In Shriek of the Mutilated, one of the few films in which director Michael Findlay does not indulge his psychosexual kinks, college professor Dr. Prell (Alan Brock) takes four of his students on a field trip to Boot Island, in hopes of finding and capturing a yeti. Seven years earlier, a similar sojourn ended in tragedy, but in the immortal words of the great philosopher Shoeshine Boy, aka Underdog, if at first you don’t succeed, try, try again.
Their mission’s HQ is the home of Prell’s fellow academic, Dr. Werner (Tawm Ellis), who employs a mute and “harmless old buzzard” American Indian, Laughing Crow (Ivan Agar, 1968’s Behind Locked Doors), to do his bidding. (His tasks include the preparation of meals; one Laughing Crow recipe is human head stew.) With Prell barking orders, the armed students venture into the woods to rustle up a yeti; I am spoiling nothing by noting that not only do they find their prey, but become the prey.

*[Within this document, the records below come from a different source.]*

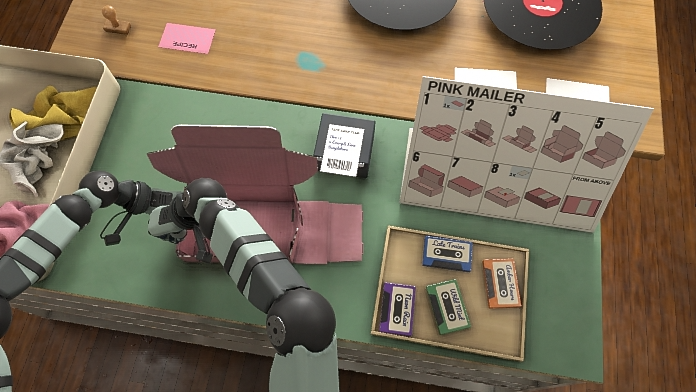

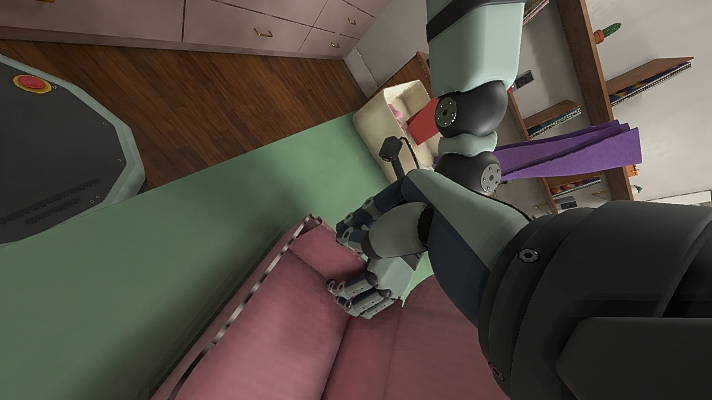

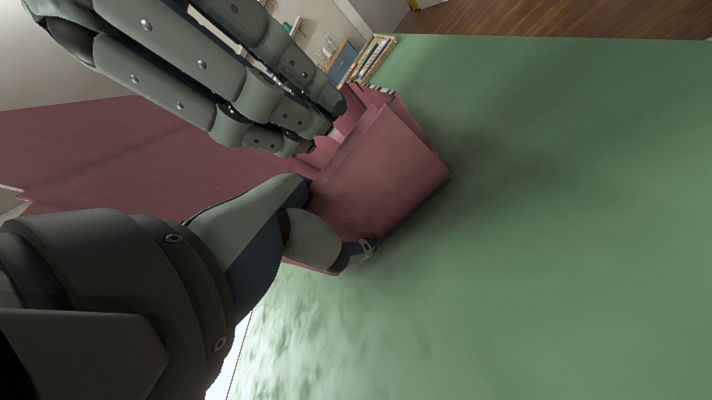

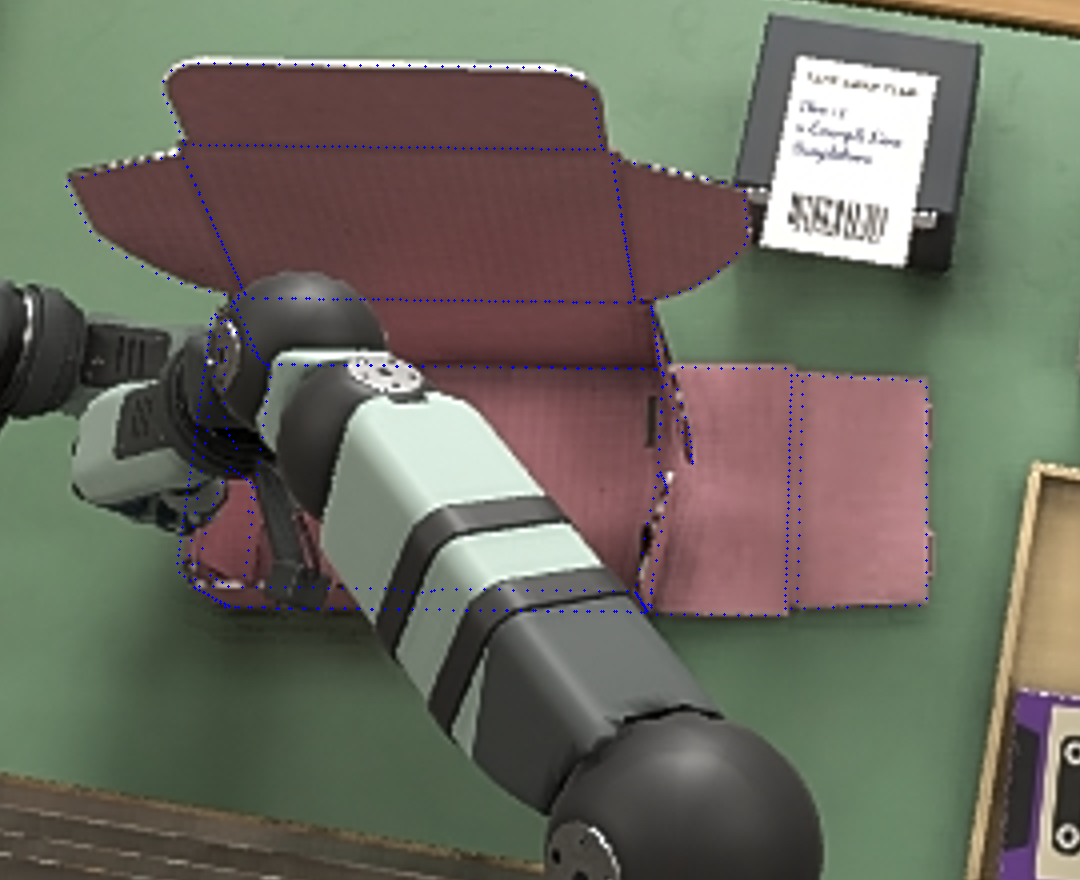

Shriek will make you do just that, with the kind of delight only offered by the well-meaning Bs. While I’m not sure what was up with the decapitation prologue since it has no bearing on the film that follows, Findlay lucked into an actual story — not his usual playing field — but it’s still rife with goofiness. For example, scored by Hot Butter’s novelty hit “Popcorn,” an early party scene has Spencer (Tom Grail), a survivor of Prell’s previous yeti hunt, flip the fuck out when he learns his old prof is still obsessing over such an abominable quest. So naturally, Spencer goes home, slits the throat of his wife (Luci Brandt) and, still clothed, hops in the tub with a can of Coors. While he soaks and scrubs and burps, his not-quite-dead spouse manages to crawl into the bathroom and toss a plugged-in radio in with him. Why this sequence merits inclusion is not worth pursuing.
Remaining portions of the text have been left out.